Caitriona Rylance likes to parade her humility (Letters October 26). Apart from that she has little or nothing to say. Empty phrases aplenty about communist unity, true, but nothing worthwhile.

She does, though, accuse me of not wanting to “engage”. Well let’s leave aside my numerous articles on communist unity dating back to the first issue of The Leninist in 1981, over the last few weeks I have written one article ‘Getting in touch’ and two letters on the subject.

It would seem therefore that I am more than willing to engage, it’s just that I don’t engage in the way she wants.

Jack Conrad
London

Polemic or fact

In his report of the CPGB aggregate of October 22, James Harvey accuses me of “opportunism on the organisation question” (‘Opportunism in matters of organisation’, October 26). Apparently my straightforward proposal for clarity on the manner in which party dues operate was an attempt to “excuse those who want an excuse for those not wanting to commit themselves”. I am also reported as having “denounced the intolerant and political style of some leading members. Jack Conrad in particular was singled out.” The report then suggests that I argued for all barriers to membership to be removed.

I listened back to the recording of the meeting, which was useful in confirming what was actually said, rather than the words Harvey put in my mouth in his efforts to accuse me of trying to liquidate organisational principle and discipline.

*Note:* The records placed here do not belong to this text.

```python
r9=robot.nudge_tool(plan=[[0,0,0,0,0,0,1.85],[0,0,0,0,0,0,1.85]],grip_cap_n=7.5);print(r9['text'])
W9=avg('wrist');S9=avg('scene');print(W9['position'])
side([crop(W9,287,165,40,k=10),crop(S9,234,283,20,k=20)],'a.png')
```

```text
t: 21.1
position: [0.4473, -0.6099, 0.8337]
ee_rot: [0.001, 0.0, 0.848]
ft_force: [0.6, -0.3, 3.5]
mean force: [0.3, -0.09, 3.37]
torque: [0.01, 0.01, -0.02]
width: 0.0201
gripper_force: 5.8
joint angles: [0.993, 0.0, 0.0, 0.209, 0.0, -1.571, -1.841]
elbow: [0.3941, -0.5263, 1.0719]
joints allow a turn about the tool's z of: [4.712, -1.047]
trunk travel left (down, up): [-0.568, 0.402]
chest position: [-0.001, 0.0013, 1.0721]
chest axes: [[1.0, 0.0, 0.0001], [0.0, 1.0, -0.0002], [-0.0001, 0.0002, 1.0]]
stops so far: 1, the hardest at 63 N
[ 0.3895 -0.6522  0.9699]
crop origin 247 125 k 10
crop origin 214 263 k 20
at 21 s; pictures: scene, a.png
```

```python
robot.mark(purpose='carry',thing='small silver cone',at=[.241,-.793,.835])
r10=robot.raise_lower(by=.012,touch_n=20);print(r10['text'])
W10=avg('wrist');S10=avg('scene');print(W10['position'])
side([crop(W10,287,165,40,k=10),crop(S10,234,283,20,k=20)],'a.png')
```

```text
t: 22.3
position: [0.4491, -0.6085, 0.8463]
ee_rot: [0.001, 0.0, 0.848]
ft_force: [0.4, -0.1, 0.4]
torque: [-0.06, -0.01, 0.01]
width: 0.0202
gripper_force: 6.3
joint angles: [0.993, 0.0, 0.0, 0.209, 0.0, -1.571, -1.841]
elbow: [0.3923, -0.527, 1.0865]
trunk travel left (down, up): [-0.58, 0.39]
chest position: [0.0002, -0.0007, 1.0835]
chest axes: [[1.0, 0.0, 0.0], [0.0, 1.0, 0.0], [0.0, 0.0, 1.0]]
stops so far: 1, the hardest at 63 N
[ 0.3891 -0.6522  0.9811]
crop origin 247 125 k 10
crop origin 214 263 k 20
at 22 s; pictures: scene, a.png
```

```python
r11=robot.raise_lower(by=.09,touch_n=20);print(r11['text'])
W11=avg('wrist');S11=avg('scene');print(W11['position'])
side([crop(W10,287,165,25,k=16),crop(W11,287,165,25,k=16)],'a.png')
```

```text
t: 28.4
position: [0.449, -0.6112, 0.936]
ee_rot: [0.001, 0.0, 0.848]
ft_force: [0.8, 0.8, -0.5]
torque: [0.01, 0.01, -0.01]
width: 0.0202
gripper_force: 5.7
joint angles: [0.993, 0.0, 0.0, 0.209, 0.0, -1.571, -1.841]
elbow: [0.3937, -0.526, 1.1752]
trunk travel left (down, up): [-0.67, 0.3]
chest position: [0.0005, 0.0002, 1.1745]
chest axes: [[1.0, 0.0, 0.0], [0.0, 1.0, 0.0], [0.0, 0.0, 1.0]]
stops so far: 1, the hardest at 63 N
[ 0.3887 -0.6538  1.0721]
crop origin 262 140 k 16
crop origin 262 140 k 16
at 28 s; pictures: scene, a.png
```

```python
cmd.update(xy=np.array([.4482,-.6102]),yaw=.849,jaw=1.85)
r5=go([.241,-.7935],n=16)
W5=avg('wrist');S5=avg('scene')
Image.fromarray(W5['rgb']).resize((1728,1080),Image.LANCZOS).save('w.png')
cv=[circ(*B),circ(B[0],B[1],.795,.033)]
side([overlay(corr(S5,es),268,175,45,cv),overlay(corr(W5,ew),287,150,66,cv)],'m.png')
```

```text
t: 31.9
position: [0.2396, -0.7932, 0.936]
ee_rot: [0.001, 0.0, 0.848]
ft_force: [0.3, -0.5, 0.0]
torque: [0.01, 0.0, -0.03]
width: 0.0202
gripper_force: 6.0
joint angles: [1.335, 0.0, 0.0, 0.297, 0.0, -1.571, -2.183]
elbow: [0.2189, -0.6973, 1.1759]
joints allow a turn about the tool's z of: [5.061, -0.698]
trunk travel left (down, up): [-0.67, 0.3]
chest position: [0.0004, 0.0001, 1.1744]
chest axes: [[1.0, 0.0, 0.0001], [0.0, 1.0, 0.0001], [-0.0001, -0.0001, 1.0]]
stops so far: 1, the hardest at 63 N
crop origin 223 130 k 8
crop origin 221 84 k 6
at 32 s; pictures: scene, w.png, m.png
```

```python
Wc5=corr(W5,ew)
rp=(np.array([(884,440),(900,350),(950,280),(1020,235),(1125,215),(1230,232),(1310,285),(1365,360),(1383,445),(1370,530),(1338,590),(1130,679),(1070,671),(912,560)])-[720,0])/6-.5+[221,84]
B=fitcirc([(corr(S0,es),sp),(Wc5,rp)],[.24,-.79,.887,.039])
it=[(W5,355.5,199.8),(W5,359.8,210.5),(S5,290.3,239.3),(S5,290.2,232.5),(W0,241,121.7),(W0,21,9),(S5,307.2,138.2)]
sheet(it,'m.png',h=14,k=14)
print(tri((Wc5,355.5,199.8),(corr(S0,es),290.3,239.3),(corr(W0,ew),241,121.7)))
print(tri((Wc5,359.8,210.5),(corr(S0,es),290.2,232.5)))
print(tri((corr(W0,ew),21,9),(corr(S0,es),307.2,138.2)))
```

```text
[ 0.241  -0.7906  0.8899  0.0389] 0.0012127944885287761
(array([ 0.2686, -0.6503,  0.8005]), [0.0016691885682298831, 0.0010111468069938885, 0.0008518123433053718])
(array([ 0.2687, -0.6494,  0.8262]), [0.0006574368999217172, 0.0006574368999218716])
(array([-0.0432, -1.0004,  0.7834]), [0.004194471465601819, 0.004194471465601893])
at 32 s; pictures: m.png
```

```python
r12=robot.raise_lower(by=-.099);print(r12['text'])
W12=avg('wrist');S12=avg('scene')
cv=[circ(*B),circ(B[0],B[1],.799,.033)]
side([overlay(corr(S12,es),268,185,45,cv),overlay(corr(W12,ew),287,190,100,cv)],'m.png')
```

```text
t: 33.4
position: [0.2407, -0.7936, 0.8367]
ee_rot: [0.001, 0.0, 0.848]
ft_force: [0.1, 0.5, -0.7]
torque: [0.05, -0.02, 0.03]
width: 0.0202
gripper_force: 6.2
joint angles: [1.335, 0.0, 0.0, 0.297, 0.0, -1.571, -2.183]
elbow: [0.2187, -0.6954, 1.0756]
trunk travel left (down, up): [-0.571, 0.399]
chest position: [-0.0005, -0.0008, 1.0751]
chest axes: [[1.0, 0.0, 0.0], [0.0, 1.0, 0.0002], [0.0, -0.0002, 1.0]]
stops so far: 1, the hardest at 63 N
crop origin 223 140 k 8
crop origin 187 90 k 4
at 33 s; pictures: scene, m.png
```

Firstly I explained that my proposal for clarity was made because of confusion as to how the 10% dues requirement of membership actually operates. This was grist to the mill of some who wanted to undermine comrades joining. Then Jack Conrad wrote to Gerry Downing on two occasions to assure him that dues for unemployed and student members were nominal. I did not know this fact, and I can say with conviction that some other members did not know either. So I sought clarification from the PCC. A basic democratic request, I would have thought.

I did not denounce the style of some leading members. I accused Jack Conrad of being overly defensive in his dealings with ex-members who regurgitate our politics in broad-front groups. I said that I thought we should rewin these comrades politically, and he should be more patient with them. I have been a member or associate member of this organisation for more than 30 years. Conrad is fully aware of my respect for his political leadership, but not always his style. This does not amount to me trying to create some kind of cosy consensus. It is me saying what I think, and being a bit sharp.

Finally I did not say we should drop all barriers to membership. I said all unnecessary barriers. I know - I checked. I was not the only one who argued that we need to make a greater effort to recruit. I did say that all communists should be in the CPGB. I said that, because I want the organisation to grow and become a pivotal pole of attraction.